M: It will be the same thing as Prudhoe Bay. It will be a blessing if you want more domestic production, but it will only be a blip. An important blip, but only a blip. It will turn things around for a little bit, but it will never take us back to the peak where we were in 1970. We didn’t get back to peak U.S. production with Prudhoe Bay, nor can we do so with ANWR.

You can’t turn oil shale on fast. Oil shale and most other forms of energy are 10-year projects, or more. You can’t ramp up wind power. You can’t ramp up solar. But we’re going to need them all, every single thing we can do. That’s why I have a task force on geothermal energy in Colorado. I think there’s a lot of potential there. But that’s way down the road. Really the only thing we can turn on quickly is by turning off: conservation. That’s the only thing we can do immediately.

...CB: What should be our response to peak oil?

M: Petroleum is too valuable to be burned in motor cars.

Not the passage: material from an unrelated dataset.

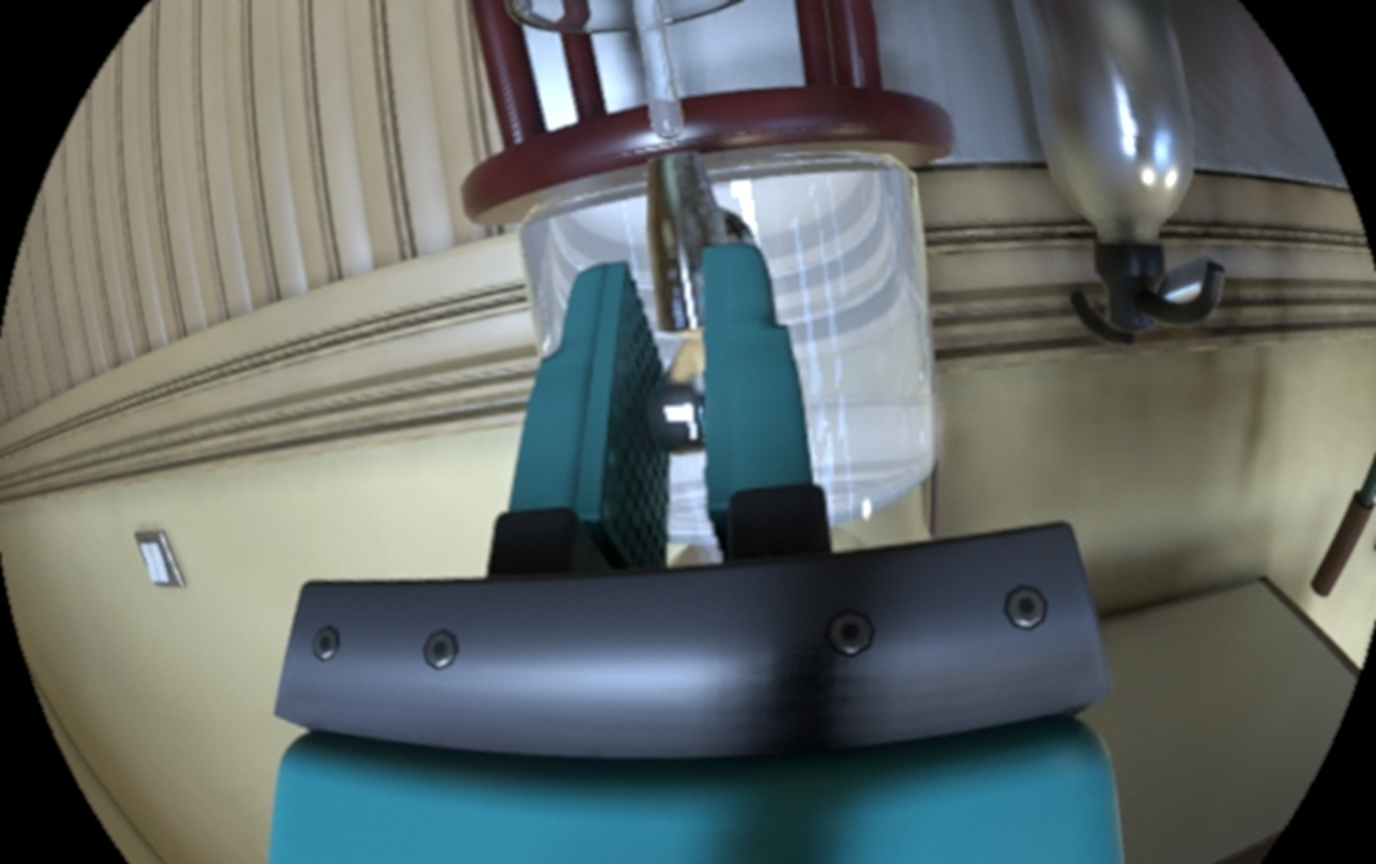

We need to cut back on our use in transportation in order to have oil for use in other things for which there are not necessarily substitutes.

CB: How will this decline in world oil supplies affect Colorado?

M: Declining oil supplies are likely to result in more nuclear power plants. But we have declining supplies right now of uranium, about 80 million pounds per year. The result we saw was 8,500 new mining permits for uranium filed in Eastern Utah and Western Colorado. The pressure will mount to develop those resources.